Pertarungan ini dipimpin oleh seorang Walandang yang bertugas sebagai wasit untuk menengahi pertarungan. Sang pemimpin pertandingan ini tidak sendirian. Ia dibantu oleh dua orang asisten yang bertugas memberi pertolongan tiap kali pertandingan dihentikan karena kondisi petarung dianggap sudah tidak memungkinkan untuk melanjutkan pertarungan. Pada zaman dulu, Ujungan tidak memiliki peraturan, sehingga kerapkali menelan korban jiwa. Saat ini, Ujungan telah mengalami modifikasi di sana-sini. Beberapa peraturan diterapkan untuk menghindarkan kemungkinan terburuk, seperti: larangan untuk memukul bagian perut ke atas (hanya bagian pinggang ke bawah yang boleh dipukul). Peserta yang mengikuti pertarungan ini adalah para penikmat Ujungan yang secara spontan mendaftarkan diri mana kala tradisi ini digelar. Sekarang, Ujungan memang bukan lagi tradisi cari mati. Sebab, apabila ada salah seorang peserta yang mengerang kesakitan akibat terkena pukul lawan, maka pertarungan pun dihentikan untuk kemudian diganti dengan peserta yang lain. Dikatakan oleh salah seorang Walandang, tradisi Ujungan secara kasat mata memang terlihat sebagai ajang adu kekuatan. Tetapi di sisi lain, ada muatan silaturahmi di mana warga yang tinggal di daerah yang berbeda dapat bertemu dan menjalin komunikasi untuk kemudian bersama-sama memohon hujan kepada Tuhan.

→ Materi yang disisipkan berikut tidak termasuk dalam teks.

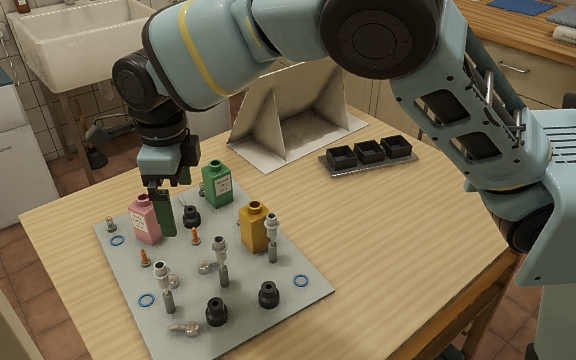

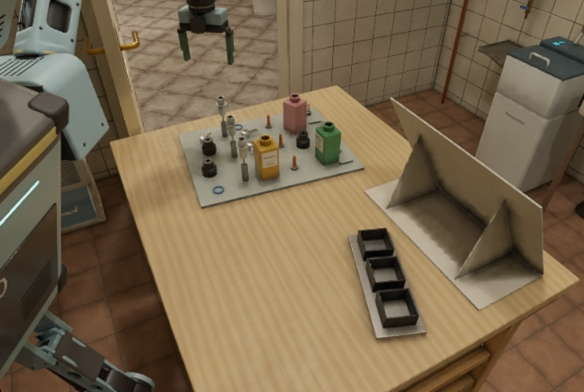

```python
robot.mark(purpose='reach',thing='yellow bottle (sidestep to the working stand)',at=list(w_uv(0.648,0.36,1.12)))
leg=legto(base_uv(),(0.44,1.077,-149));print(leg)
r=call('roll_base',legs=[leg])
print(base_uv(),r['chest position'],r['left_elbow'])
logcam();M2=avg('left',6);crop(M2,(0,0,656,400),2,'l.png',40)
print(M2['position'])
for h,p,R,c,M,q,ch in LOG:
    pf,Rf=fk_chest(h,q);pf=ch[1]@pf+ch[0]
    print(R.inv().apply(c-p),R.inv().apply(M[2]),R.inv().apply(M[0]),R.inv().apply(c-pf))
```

Tradisi Ujungan memiliki sejarah yang panjang. Konon, tradisi ini dimulai manakala desa Gumelem Wetan (Timur) dan Gumelem Kulon (Barat), yang saat itu merupakan daerah perdikan di bawah pemerintahan kademangan, sering bersitegang berebut air untuk mengairi sawah yang kering akibat kemarau. Tak jarang perselisihan ini menimbulkan pertumpahan darah antar warga sekitar. Nah, untuk mengakhiri konflik ini, maka diadakanlah Ujungan.
‘Doa’ bersama ala warga Gumelem yang ditujukan untuk memohon turunnya hujan ini juga berarti berakhirnya konflik antar kedua warga desa. Pertarungan yang biasa digelar setiap Jumat menjelang sore, baru dihentikan mana kala hujan telah turun. Mereka percaya bahwa salah satu tanda hujan segera turun apabila ada petarung yang kalah dan terluka hingga berdarah-darah. Uniknya, petarung yang kalah tadi justru merasa bangga, sebab karena kucuran darahnya lah, hujan dapat segera datang.
Selama ritual ini berlangsung, lagu-lagu bernuansa petuah ikut pula dikumandangkan dengan iringan gamelan. Salah satunya adalah lagu ‘Purwakane sejarah Ujungan’ (Asal-usul sejarah Ujungan) dalam bahasa Jawa Banyumasan. Berikut adalah petikan syair dari lagu tersebut:
Nalikane titimangsa terang, ora ana udan…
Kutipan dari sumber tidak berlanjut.